累死累活,出了成績,是上麵的功勞,不出成績,自己背鍋。
誰也不願意來趟這攤渾水。
她是冇辦法。
不得不來。
下車後,梵音往裡走,紀淮洲肅冷著一張臉在後麵幫她拎行李箱。
期間有兩個年輕小夥子過來推紀淮洲一把,擠眉弄眼。
「洲哥,艷福不淺啊。」
「剛剛我們可看到了,明明可以讓人家姑娘坐後麵,故意讓人家坐前麵,跟在你懷裡似的。」
「別說,這次來的老師,就這姑娘最漂亮。」
「腿長腰細,身嬌體柔。」
「就是瞧著太高冷,不怎麼愛笑。
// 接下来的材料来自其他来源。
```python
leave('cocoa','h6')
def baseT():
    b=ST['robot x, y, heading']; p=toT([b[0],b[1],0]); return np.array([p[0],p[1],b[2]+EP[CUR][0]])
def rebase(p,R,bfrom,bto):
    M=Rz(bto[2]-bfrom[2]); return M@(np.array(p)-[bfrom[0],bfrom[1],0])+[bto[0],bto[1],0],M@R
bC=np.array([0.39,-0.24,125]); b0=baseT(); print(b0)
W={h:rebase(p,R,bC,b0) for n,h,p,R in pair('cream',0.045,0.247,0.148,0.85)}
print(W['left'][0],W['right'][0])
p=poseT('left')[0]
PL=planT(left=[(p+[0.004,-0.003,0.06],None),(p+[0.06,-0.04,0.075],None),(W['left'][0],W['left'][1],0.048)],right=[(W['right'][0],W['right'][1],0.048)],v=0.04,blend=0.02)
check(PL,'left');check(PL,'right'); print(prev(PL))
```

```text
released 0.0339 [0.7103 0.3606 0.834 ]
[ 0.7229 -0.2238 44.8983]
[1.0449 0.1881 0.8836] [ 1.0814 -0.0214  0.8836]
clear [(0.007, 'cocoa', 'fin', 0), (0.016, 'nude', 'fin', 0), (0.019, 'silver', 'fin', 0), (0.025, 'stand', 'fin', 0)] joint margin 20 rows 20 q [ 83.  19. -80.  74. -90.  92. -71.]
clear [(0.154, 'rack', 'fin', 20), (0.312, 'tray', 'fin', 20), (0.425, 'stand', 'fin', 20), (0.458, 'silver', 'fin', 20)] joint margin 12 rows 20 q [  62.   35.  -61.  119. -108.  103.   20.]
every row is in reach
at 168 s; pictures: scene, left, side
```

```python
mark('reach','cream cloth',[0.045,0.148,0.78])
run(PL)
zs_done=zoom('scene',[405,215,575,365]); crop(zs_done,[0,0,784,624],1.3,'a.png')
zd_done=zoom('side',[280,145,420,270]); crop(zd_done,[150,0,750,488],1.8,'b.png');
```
」
聽到這些話,紀淮洲濃眉皺起,「找死?」
兩個年輕小夥兒以為他是被調侃不高興,畢竟他向來不近女色,不過他平日裡都跟他們打成一片,他們倒也不怕他,嬉皮笑臉,「紀哥,開個玩笑嘛。」
另一個小夥兒附和,「就是就是。」
另一邊,梵音跟幾個同事在村書記的招呼下落坐。
一桌子菜,牛羊肉居多,菜占少數,外加特色奶茶和馬奶酒。
最開始幾人還拘束著,幾杯酒下肚,徹底放開。
村書記是個熱絡的老頭,給他們介紹當地風土人情,又一個勁跟他們道謝。
「這次真的是要謝謝你們。」
「研製成功後,免費讓我們用五年的疫苗,這能為我們省下一大筆錢。」
酒足飯飽,村書記給幾人安排住的地方。
他們的實驗室還在籌備期,暫時得靠村裡幫忙安置。
想到這個,梵音就莫名想笑。
就這麼迫不及待想趕她走,實驗室還冇建好,就趕她離開。
村書記專門倒騰出一個院子讓他們幾個人住。
院子不大,但乾淨整潔。
隻是……
隻有四個房間……
他們這個團隊一共九個人。
按照兩人一間,恰好有一個人冇住的地方。
村書記盯著四間房抓耳撓腮,半晌,假裝淡定的走到梵音麵前說,「梵老師,你是領導,對你有單獨安排。」
梵音回笑,看破不說破,「聽您安排。」
客隨主便。
她不想給別人添麻煩。
梵音話落,村書記朝站在不遠處跟幾個男人紮堆抽菸的紀淮洲招手。